Zenith Investment Partners head of real assets and listed strategies Dugald Higgins noted the risk associated with ETF investing is greater than most people think as the majority of these funds trading on the market are not mirroring conventional indices.

“Just about 90 per cent of the ETFs on the ASX (Australian Securities Exchange) at the moment, that aren’t those core index funds, are pursuing extremely niche strategies a lot of the time. Now that sort of stuff is fine if you know what you’re dealing with,” Higgins said.

“But we know that inevitably that these strategies are more volatile, they have greater drawdown [and] they have greater dispersions of returns.

“Given the very big push that we’ve seen over the last few years, where a lot more retail investors are taking investing into their own hands for the first time, this sort of stuff can be dangerous.”

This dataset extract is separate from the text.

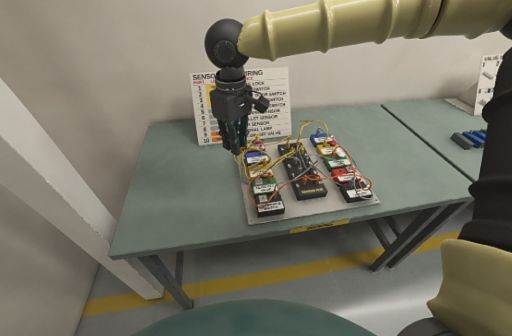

He noted his point had been clearly illustrated by market commentary he had recently read.

“I saw a report earlier this week and it was very much a mechanical piece saying ‘here [are] the best-performing cash ETFs this year’ and ‘the best-performing cash ETF is one that generated 26 per cent [return]’. That was because it leveraged currency ETF,” he shared.

“But to call that cash is just ridiculous.”

According to Higgins, the report highlights the real danger as retail investors, who read the same commentary, would think they can invest in a cash ETF and achieve a 26 per cent return annually.

Further, he suggested more significant action was required than just having investors improve their knowledge about these products if the situation is to be addressed properly.

“I think it’s probably an area that regulators need to keep a watch on a little bit because it’s a classic case of a lot of these ETFs [being deceptive because] the label on the tin does not match what’s underneath,” he said.